Ean’s heartfelt sympathy was more than she could bear. She shouted at him, “If you’d never come here, she wouldn’t be dead! ’Tis your fault she was taken from us!” and she fled from the room in tears.
Rushing down the hallway, Alyneri pushed past a befuddled Tanis, out through the loggia, and veritably flew down the very steps up which the zanthyr had carried Ean the day before.
Reaching the gardens, she ran.
Nineteen
‘If harm needs be done, do so. The sweet well of mercy
is brackish with the tears of sacrifice.’
– The Agasi wielder Markal Morrelaine
at the Battle of the Citadel, 597aV
Franco was spared what he feared was certain demise at Raine’s hand by—as he decided in hindsight—what could only have been divine intervention.
In the very moment when Raine was reaching for him to no doubt delve more severely and deeply into his thoughts, the Truthreader withdrew his hand and clapped his other hand across it. His diamondine eyes took on a far-away look, and he stood for several moments utterly still.
Just when the hairs were starting to rise on the back of Franco’s neck, the Vestal shook out of his stupor and dropped his arms to his side. “So.” He settled a disquieting gaze on Franco. “We shall resume this discussion at a later time. We must travel immediately.”
Franco barely hid his relief, for all the good it did him to try to hide anything from Raine. There was no way the Vestal was ever going to trust anything he said ever again. Franco admired and respected Raine immensely, and it pained him to lie to the man. “I am at your service, as ever, my lord,” Franco said with a heavy heart. “What is your will? As it happens, we are in an advantageous place for travel.”

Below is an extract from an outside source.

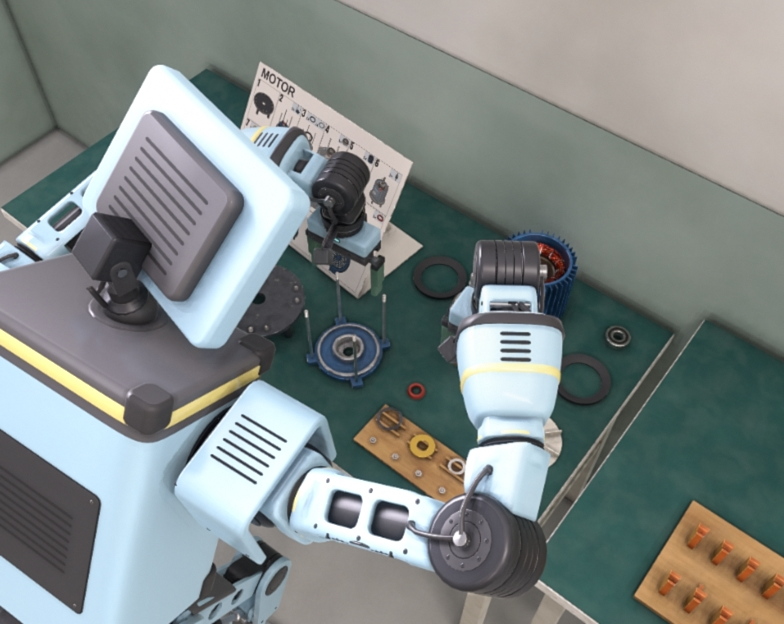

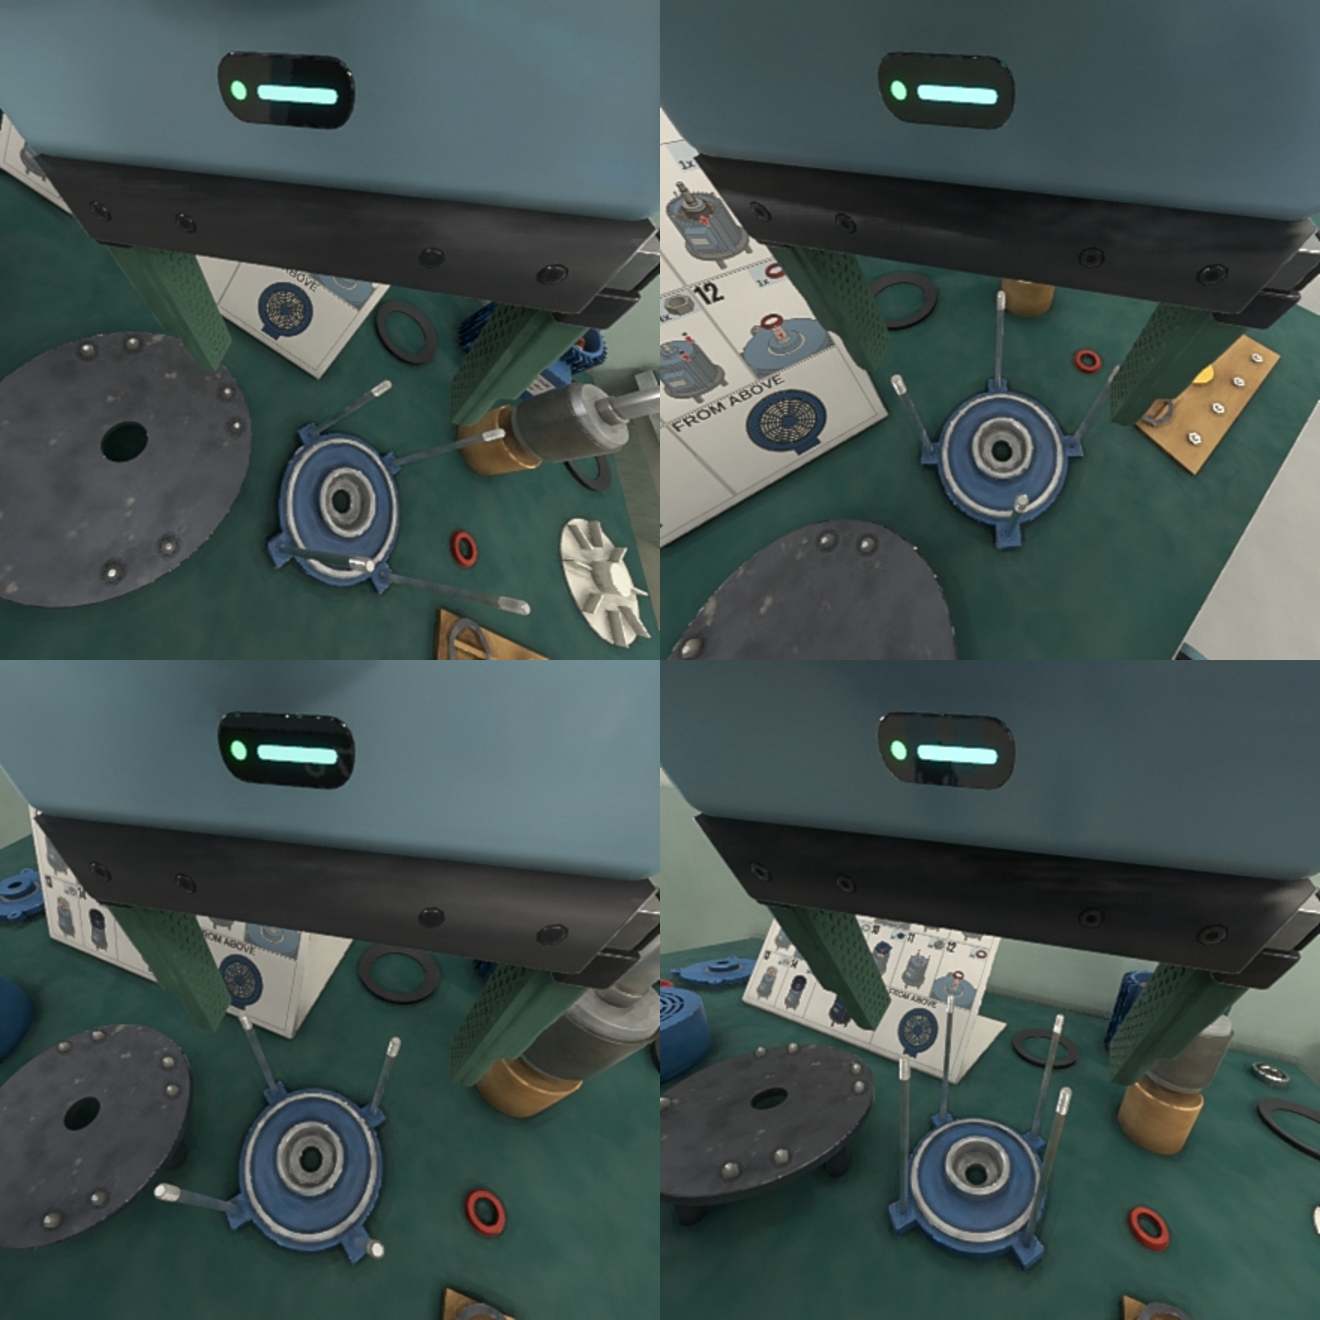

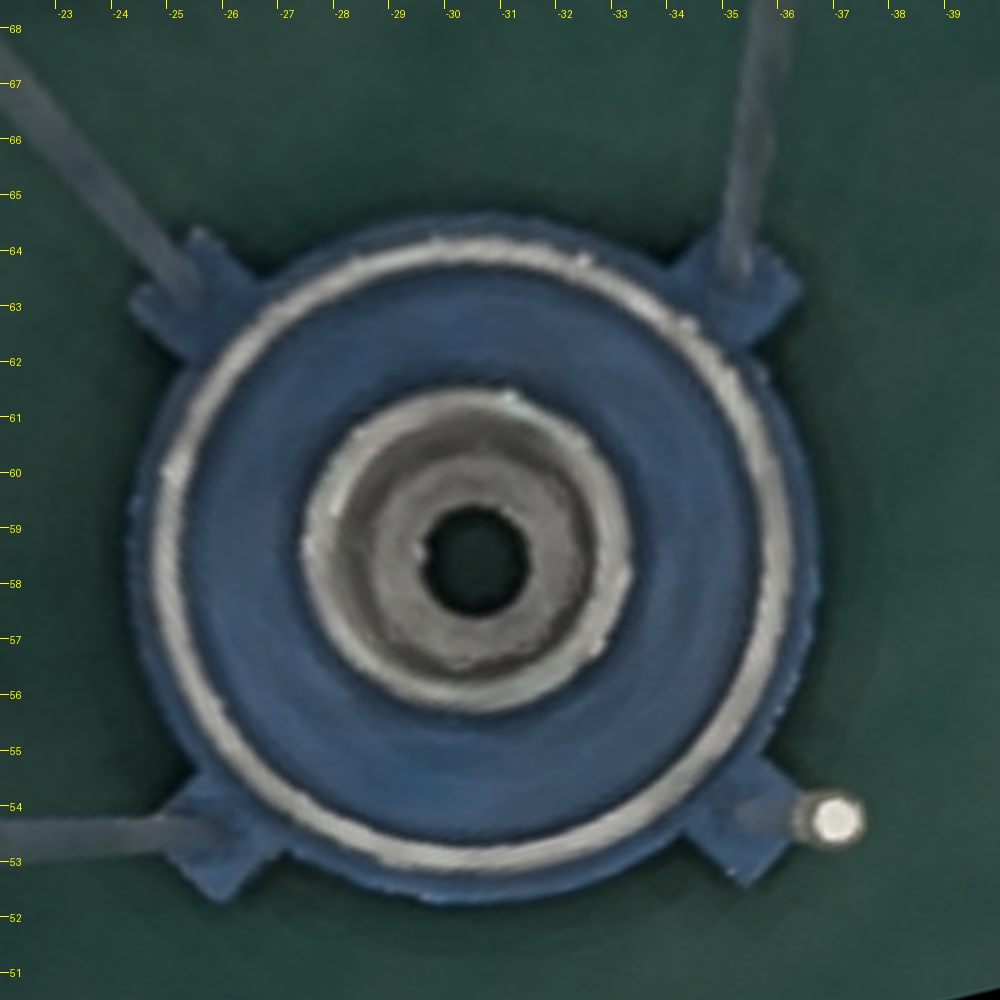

But when Raine told him, Franco groaned. They’d just passed through Dheanainn seven days earlier and now meant to return from whence they started! At least with a weld at his disposal, their return would be instantaneous instead of as laborious as the journey north had been.
Raine cracked a smile at Franco’s reaction, but despite the discord between them, it was quite without malice. Franco had noticed that the man was ever just in his dealings with others. Very probably, until Raine had proof of some treason, he would go on treating him with the utmost respect and courtesy. “I am sorry, Franco,” the Vestal apologized, referencing his request. “You have been forgiving of my demands upon you these past weeks, and especially in this last trip, and I’m probably not paying you enough to compensate for your sacrifice of time and energy.”
“You’re not paying me at all,” Franco pointed out.
“Oh, yes,” Raine cast him a droll smile, “there is that.”
Franco frowned at him and then turned and gazed out into the still pool. The weld glowed invitingly. If only he could travel its path to somewhere relaxing, like Jamaii. He had friends on the island, friends of the female persuasion—pirates all, of course, but they got along well enough. Franco sighed as he gazed at the expanse of water between himself and the weld, not relishing wet boots for the next two days. I suppose there is nothing to be done for it except to walk.
As if hearing the thought, Raine motioned with his arm. “Lead away, Nodefinder.”
Grumbling about the state of his already over-taxed boots, Franco sloshed out into the pool with Raine close behind.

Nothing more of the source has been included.